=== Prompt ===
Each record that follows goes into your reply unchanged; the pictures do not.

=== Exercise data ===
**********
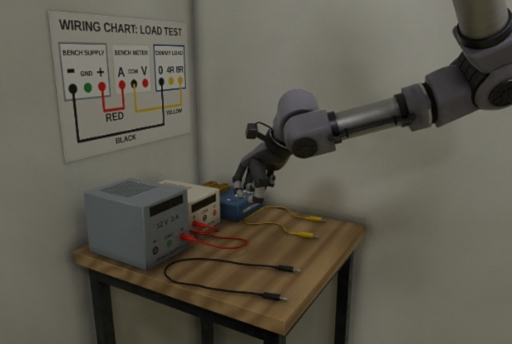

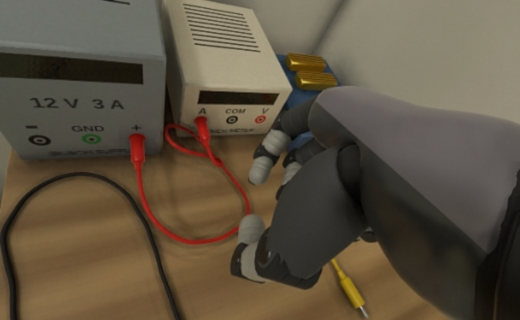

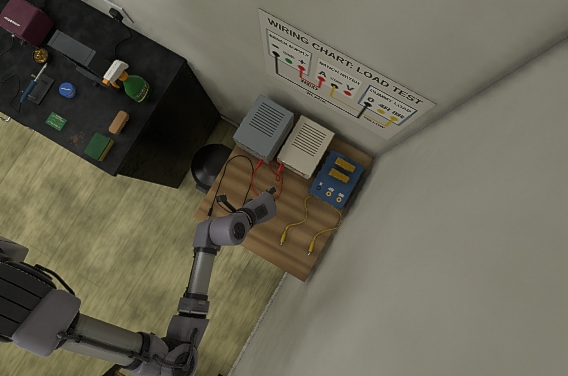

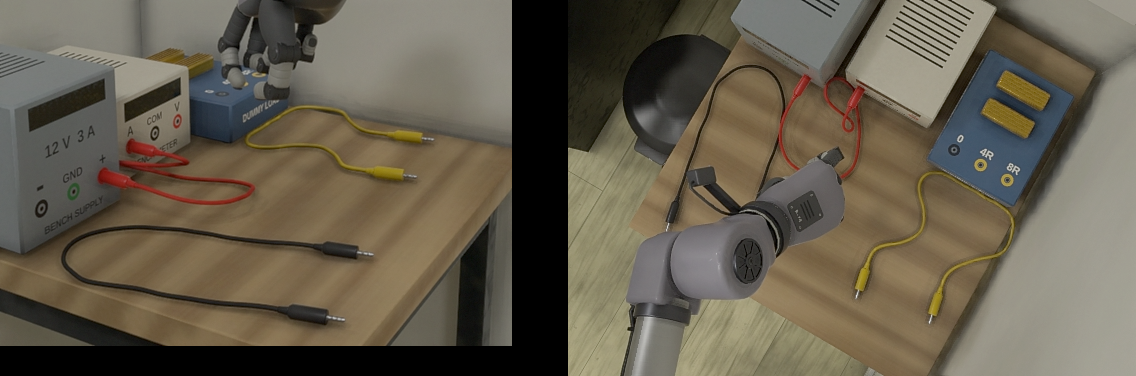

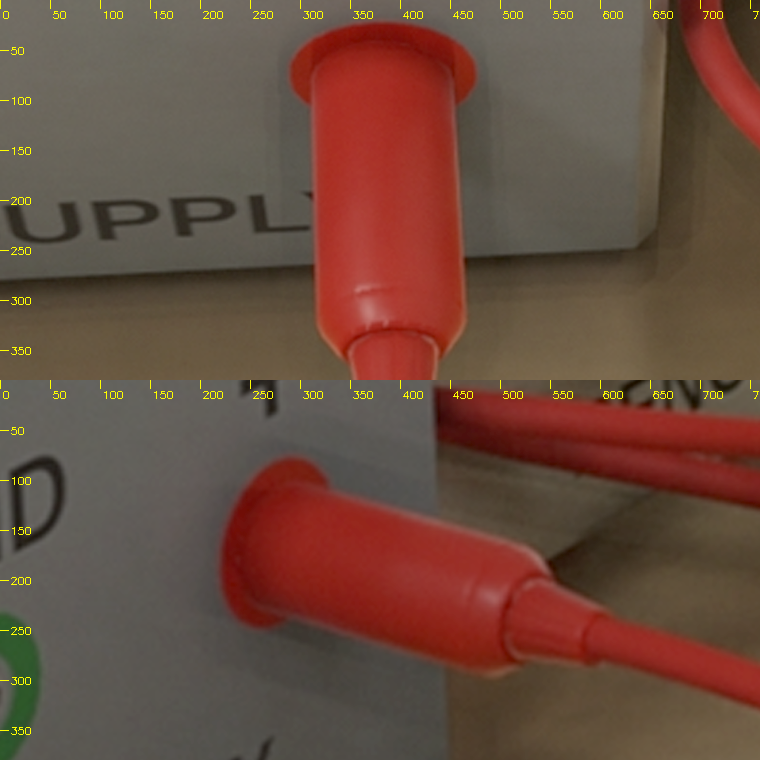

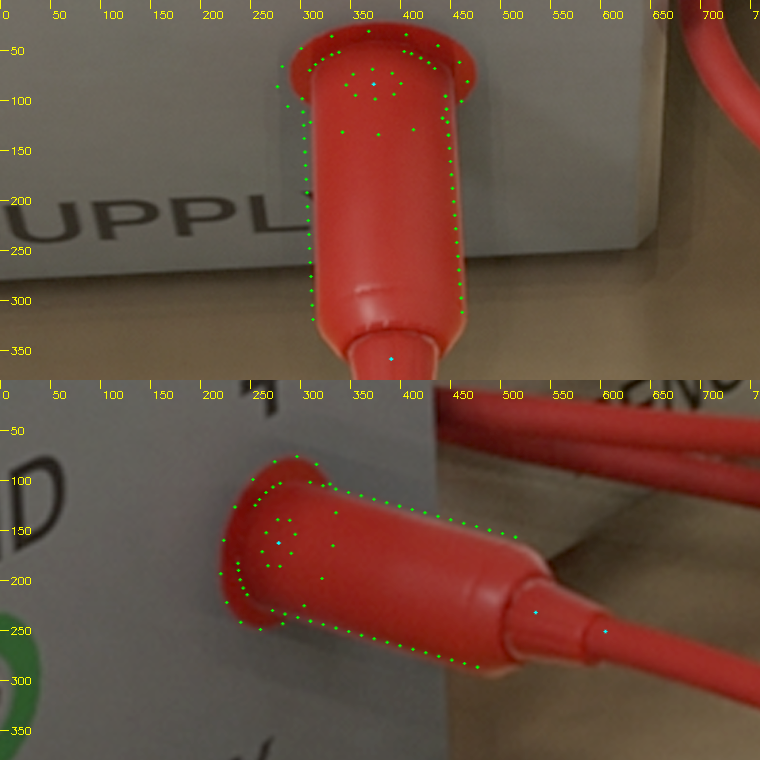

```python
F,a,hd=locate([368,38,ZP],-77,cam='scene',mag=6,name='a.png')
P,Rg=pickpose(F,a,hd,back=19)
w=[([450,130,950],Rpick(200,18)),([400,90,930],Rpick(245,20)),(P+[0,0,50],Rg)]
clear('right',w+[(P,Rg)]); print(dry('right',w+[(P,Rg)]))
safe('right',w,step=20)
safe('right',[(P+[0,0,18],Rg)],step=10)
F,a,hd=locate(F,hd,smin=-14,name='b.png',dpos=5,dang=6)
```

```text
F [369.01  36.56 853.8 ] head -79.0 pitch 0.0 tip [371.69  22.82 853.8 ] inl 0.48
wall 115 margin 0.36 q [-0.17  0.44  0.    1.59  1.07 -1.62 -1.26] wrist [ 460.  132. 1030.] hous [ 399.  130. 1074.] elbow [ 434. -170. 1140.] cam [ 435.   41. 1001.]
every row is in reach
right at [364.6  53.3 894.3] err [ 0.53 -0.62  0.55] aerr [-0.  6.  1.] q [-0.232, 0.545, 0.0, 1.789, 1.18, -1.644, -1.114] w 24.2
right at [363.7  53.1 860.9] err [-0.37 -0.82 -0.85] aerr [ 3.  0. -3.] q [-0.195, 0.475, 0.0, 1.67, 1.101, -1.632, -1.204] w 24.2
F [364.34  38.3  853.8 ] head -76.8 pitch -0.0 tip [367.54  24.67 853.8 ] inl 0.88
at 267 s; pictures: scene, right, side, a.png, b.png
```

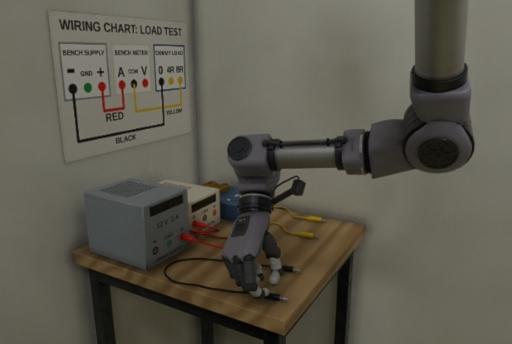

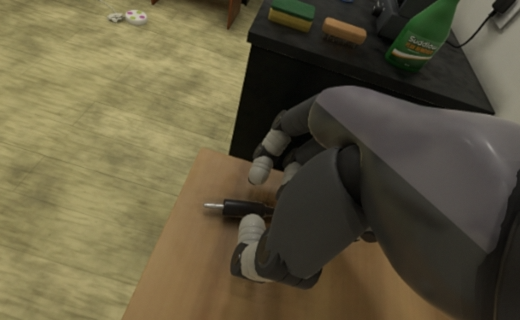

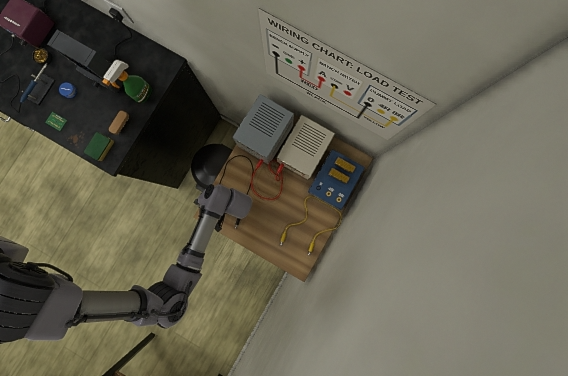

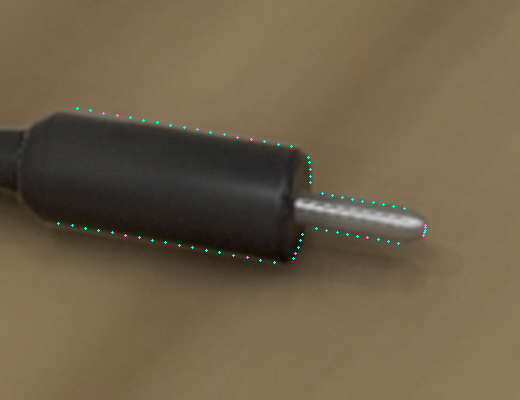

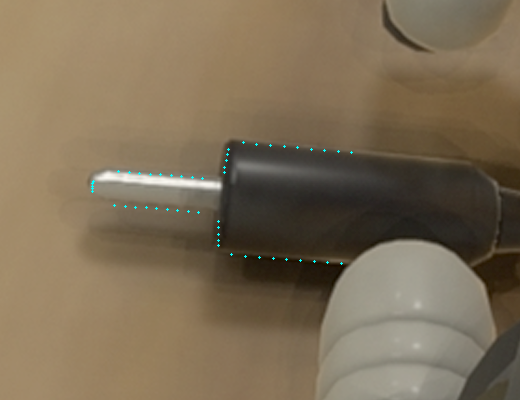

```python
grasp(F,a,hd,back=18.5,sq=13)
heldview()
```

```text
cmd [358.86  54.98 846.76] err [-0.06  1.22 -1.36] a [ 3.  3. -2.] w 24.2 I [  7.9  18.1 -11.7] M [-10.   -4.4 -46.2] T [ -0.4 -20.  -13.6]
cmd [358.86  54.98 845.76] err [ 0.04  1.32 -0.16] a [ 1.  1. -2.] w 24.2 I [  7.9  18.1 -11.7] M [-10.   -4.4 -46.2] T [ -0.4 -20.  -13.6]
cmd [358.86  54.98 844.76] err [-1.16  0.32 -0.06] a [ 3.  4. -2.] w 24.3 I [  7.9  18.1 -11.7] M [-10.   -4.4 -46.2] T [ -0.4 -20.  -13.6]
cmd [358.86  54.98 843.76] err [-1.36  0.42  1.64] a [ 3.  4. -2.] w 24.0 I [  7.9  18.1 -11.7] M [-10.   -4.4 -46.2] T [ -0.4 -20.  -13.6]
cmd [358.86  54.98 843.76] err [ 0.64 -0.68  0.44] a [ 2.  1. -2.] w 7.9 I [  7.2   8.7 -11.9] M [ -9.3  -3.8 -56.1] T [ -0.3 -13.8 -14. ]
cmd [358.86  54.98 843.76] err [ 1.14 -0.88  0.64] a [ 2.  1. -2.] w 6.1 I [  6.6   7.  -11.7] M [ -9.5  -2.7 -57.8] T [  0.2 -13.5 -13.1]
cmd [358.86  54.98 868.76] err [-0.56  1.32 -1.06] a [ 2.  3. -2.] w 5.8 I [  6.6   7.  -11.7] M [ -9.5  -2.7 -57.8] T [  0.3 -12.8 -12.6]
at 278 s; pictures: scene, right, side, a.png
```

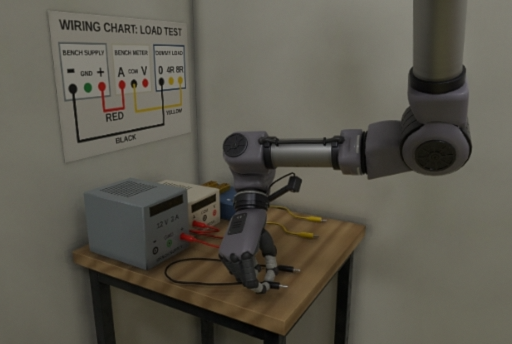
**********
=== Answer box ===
```python
F,a,hd=locate([368,38,ZP],-77,cam='scene',mag=6,name='a.png')
P,Rg=pickpose(F,a,hd,back=19)
w=[([450,130,950],Rpick(200,18)),([400,90,930],Rpick(245,20)),(P+[0,0,50],Rg)]
clear('right',w+[(P,Rg)]); print(dry('right',w+[(P,Rg)]))
safe('right',w,step=20)
safe('right',[(P+[0,0,18],Rg)],step=10)
F,a,hd=locate(F,hd,smin=-14,name='b.png',dpos=5,dang=6)
```

```text
F [369.01  36.56 853.8 ] head -79.0 pitch 0.0 tip [371.69  22.82 853.8 ] inl 0.48
wall 115 margin 0.36 q [-0.17  0.44  0.    1.59  1.07 -1.62 -1.26] wrist [ 460.  132. 1030.] hous [ 399.  130. 1074.] elbow [ 434. -170. 1140.] cam [ 435.   41. 1001.]
every row is in reach
right at [364.6  53.3 894.3] err [ 0.53 -0.62  0.55] aerr [-0.  6.  1.] q [-0.232, 0.545, 0.0, 1.789, 1.18, -1.644, -1.114] w 24.2
right at [363.7  53.1 860.9] err [-0.37 -0.82 -0.85] aerr [ 3.  0. -3.] q [-0.195, 0.475, 0.0, 1.67, 1.101, -1.632, -1.204] w 24.2
F [364.34  38.3  853.8 ] head -76.8 pitch -0.0 tip [367.54  24.67 853.8 ] inl 0.88
at 267 s; pictures: scene, right, side, a.png, b.png
```






```python
grasp(F,a,hd,back=18.5,sq=13)
heldview()
```

```text
cmd [358.86  54.98 846.76] err [-0.06  1.22 -1.36] a [ 3.  3. -2.] w 24.2 I [  7.9  18.1 -11.7] M [-10.   -4.4 -46.2] T [ -0.4 -20.  -13.6]
cmd [358.86  54.98 845.76] err [ 0.04  1.32 -0.16] a [ 1.  1. -2.] w 24.2 I [  7.9  18.1 -11.7] M [-10.   -4.4 -46.2] T [ -0.4 -20.  -13.6]
cmd [358.86  54.98 844.76] err [-1.16  0.32 -0.06] a [ 3.  4. -2.] w 24.3 I [  7.9  18.1 -11.7] M [-10.   -4.4 -46.2] T [ -0.4 -20.  -13.6]
cmd [358.86  54.98 843.76] err [-1.36  0.42  1.64] a [ 3.  4. -2.] w 24.0 I [  7.9  18.1 -11.7] M [-10.   -4.4 -46.2] T [ -0.4 -20.  -13.6]
cmd [358.86  54.98 843.76] err [ 0.64 -0.68  0.44] a [ 2.  1. -2.] w 7.9 I [  7.2   8.7 -11.9] M [ -9.3  -3.8 -56.1] T [ -0.3 -13.8 -14. ]
cmd [358.86  54.98 843.76] err [ 1.14 -0.88  0.64] a [ 2.  1. -2.] w 6.1 I [  6.6   7.  -11.7] M [ -9.5  -2.7 -57.8] T [  0.2 -13.5 -13.1]
cmd [358.86  54.98 868.76] err [-0.56  1.32 -1.06] a [ 2.  3. -2.] w 5.8 I [  6.6   7.  -11.7] M [ -9.5  -2.7 -57.8] T [  0.3 -12.8 -12.6]
at 278 s; pictures: scene, right, side, a.png
```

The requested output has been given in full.